On this basis, XR’s figureheads also reject class politics and the trappings of the “radical left.” Among the group’s core principles is opposition to “blaming and shaming.” This is framed largely as a matter of internal culture, of avoiding public call-outs in favor of face-to-face dialogue. Its civil disobedience template, however, also reflects a reluctance to name enemies. Discrete actions have targeted institutions such as the London Stock Exchange and the UK’s Treasury, but the largest-scale actions have aimed more generally at disrupting business-as-usual in major city centers, in an attempt to provoke a government response.
Some actions have spectacularly misfired, most notably one at the tail end of October’s two-week rebellion. A small group of XR activists glued themselves to a London Tube carriage, blocking a train in a working-class part of East London at rush hour. Angry commuters eventually pulled the protesters off the train, kicking and punching at least one of them after dragging him to the ground.
XR organizers have since conceded that the Tube protest was a mistake and said that they are reconsidering their strategy in light of it, particularly given the “dismay” among some members over the choice of tactics. But it is far from the only source of contention within the group. Members of XR Scotland opened the October week of action by unfurling banners reading “Decolonise XR” and “Climate Struggle = Class Struggle.” Others have formed an independent offshoot of the group named Global Justice Rebellion, which explicitly identifies itself as anticapitalist and antiracist.
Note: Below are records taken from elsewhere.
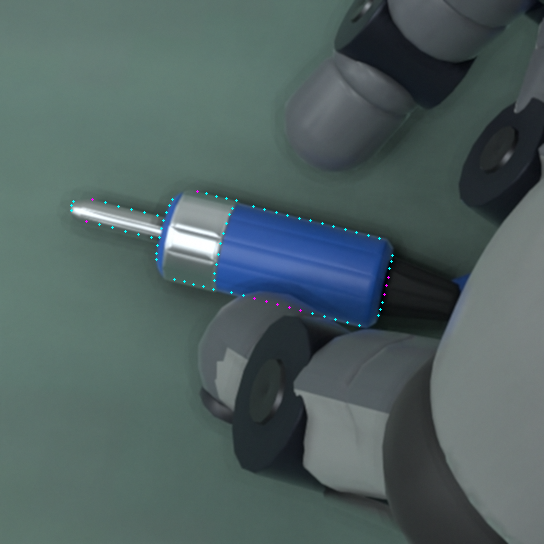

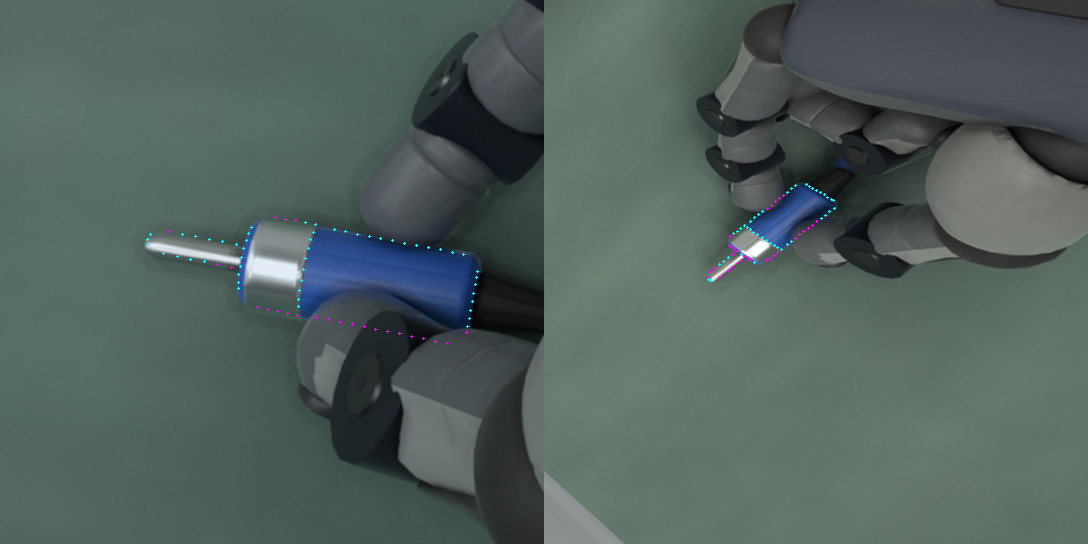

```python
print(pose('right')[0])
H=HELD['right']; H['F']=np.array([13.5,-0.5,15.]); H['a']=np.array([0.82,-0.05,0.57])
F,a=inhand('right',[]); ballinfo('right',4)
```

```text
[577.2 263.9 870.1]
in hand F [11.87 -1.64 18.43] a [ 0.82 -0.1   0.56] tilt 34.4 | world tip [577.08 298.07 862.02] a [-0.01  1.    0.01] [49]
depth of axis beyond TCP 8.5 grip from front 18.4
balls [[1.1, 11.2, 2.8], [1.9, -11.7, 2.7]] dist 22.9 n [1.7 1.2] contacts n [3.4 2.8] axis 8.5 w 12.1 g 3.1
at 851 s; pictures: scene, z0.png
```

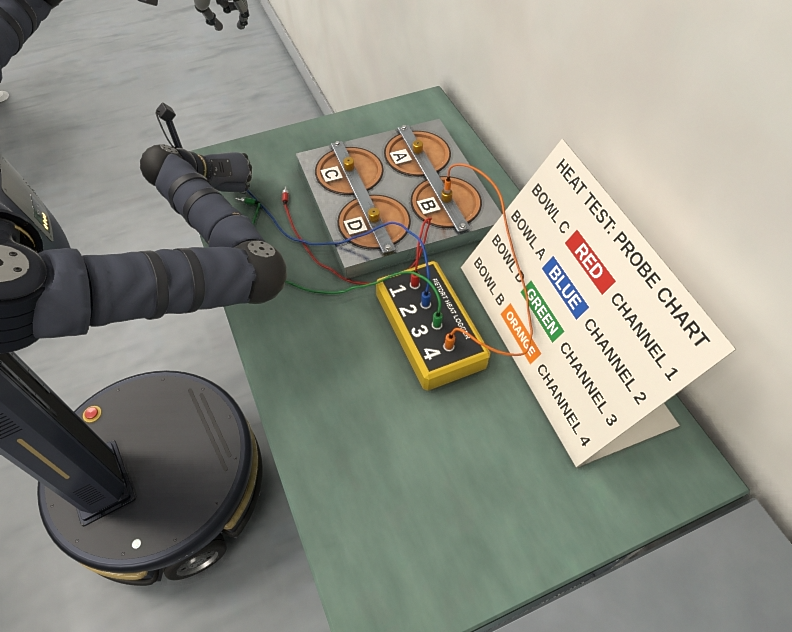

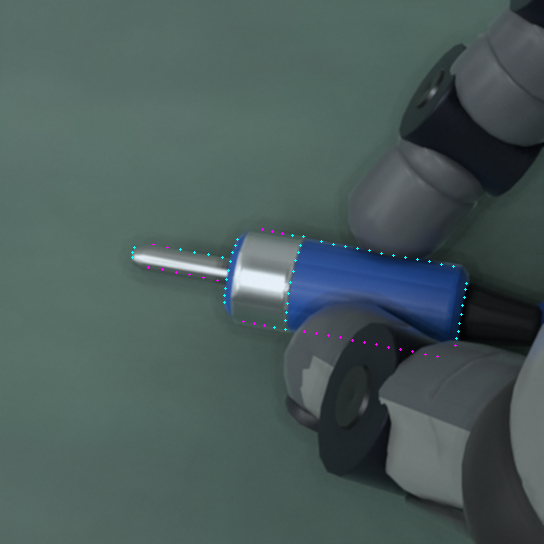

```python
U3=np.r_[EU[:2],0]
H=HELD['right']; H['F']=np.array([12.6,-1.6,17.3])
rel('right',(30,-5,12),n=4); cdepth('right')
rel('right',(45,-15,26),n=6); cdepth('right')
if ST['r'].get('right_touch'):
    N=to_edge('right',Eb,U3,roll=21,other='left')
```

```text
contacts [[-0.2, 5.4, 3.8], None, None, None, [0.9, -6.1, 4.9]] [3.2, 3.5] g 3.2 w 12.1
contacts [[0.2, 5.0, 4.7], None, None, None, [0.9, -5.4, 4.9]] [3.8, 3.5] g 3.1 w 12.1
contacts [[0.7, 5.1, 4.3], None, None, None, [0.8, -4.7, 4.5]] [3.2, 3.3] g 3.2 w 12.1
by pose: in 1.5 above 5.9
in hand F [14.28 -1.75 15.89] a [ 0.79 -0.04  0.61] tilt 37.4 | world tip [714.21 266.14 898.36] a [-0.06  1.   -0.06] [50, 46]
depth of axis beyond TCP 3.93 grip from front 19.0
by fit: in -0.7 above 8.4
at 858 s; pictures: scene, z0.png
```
XR’s U.S. organizers have added a fourth demand—for a just transition, including “reparations and remediation led by and for Black people, Indigenous people, people of color and poor communities”—to the group’s core three.
Members of Global Justice Rebellion are pushing XR’s leadership to adopt this fourth demand as part of their international platform. But it remains an uphill battle. XR’s leaders “don’t want to say anything ‘too left-wing’ because then they put off liberals and conservatives,” Cameron Joshi, a spokesperson for Global Justice Rebellion, told VICE. “They believe that’s the only way they’re going to reach the critical mass they need.”
In the UK, where December’s general election could mean the difference between vague gestures toward decarbonizing by 2050 and an aggressive plan to do so by 2030—which a majority of the public backs—the limits of XR’s apolitical stance are all the more palpable. The resistance among XR’s leadership to endorse Labour “shows a real blindness to actual power dynamics and how things get done,” says Aranyo Aarjan, another spokesperson for Global Justice Rebellion.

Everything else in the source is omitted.